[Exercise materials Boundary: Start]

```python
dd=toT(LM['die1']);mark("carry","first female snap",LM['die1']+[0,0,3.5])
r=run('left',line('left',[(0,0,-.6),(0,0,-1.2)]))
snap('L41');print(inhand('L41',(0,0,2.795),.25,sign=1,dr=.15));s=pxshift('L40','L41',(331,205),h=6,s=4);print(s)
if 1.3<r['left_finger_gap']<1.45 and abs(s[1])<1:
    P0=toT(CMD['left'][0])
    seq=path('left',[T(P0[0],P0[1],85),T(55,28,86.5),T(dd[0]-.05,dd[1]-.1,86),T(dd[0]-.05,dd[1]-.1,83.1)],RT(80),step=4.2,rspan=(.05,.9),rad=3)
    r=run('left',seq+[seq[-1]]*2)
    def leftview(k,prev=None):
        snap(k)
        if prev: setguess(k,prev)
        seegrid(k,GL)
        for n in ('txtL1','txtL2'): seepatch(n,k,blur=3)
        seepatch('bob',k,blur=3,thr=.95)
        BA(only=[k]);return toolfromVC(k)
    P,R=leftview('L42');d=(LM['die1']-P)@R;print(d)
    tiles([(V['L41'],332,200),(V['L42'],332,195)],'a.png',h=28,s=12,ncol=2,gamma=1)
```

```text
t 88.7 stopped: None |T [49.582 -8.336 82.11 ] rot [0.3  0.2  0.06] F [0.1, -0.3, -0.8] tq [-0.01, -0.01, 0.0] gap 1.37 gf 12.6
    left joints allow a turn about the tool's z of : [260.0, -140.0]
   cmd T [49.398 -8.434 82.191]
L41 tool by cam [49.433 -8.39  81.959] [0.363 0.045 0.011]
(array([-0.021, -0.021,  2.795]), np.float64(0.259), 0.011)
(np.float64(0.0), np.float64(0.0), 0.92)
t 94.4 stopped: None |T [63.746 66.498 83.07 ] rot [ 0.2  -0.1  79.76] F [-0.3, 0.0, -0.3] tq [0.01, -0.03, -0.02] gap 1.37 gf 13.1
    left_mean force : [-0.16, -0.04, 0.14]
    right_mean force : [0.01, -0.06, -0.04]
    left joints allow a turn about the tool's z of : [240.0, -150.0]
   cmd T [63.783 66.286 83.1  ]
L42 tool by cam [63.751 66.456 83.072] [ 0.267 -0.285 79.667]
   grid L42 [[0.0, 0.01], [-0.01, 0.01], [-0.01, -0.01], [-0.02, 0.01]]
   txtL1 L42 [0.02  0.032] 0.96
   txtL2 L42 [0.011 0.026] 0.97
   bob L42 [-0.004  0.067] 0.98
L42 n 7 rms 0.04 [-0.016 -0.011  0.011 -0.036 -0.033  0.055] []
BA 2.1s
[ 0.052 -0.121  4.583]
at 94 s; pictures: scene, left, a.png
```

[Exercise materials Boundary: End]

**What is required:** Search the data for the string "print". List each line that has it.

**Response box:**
snap('L41');print(inhand('L41',(0,0,2.795),.25,sign=1,dr=.15));s=pxshift('L40','L41',(331,205),h=6,s=4);print(s)
    P,R=leftview('L42');d=(LM['die1']-P)@R;print(d)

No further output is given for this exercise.